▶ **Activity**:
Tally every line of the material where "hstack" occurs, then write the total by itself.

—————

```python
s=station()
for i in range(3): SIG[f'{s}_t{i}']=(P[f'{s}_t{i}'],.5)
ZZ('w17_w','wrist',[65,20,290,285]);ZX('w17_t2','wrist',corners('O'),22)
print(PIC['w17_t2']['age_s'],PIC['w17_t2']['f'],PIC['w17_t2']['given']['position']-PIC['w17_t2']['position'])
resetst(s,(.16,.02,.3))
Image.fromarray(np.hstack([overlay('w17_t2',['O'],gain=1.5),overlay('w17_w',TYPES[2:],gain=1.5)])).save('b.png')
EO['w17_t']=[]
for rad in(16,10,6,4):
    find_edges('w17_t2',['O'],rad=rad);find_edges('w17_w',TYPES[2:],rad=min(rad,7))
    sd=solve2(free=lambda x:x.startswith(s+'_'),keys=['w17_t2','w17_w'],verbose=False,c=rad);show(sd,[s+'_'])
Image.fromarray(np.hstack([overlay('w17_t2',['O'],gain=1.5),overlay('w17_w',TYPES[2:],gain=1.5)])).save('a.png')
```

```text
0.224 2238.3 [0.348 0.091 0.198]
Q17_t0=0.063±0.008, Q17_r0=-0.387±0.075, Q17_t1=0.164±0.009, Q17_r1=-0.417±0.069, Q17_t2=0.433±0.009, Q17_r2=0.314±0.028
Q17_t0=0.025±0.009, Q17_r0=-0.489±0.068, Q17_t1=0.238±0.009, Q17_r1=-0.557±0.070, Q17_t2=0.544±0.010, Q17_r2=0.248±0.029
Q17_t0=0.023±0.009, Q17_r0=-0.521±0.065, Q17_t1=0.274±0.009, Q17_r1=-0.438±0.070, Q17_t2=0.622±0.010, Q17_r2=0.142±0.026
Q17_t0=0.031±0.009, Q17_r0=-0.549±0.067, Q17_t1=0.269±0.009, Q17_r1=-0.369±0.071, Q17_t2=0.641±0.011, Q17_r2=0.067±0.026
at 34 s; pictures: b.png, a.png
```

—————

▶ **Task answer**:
2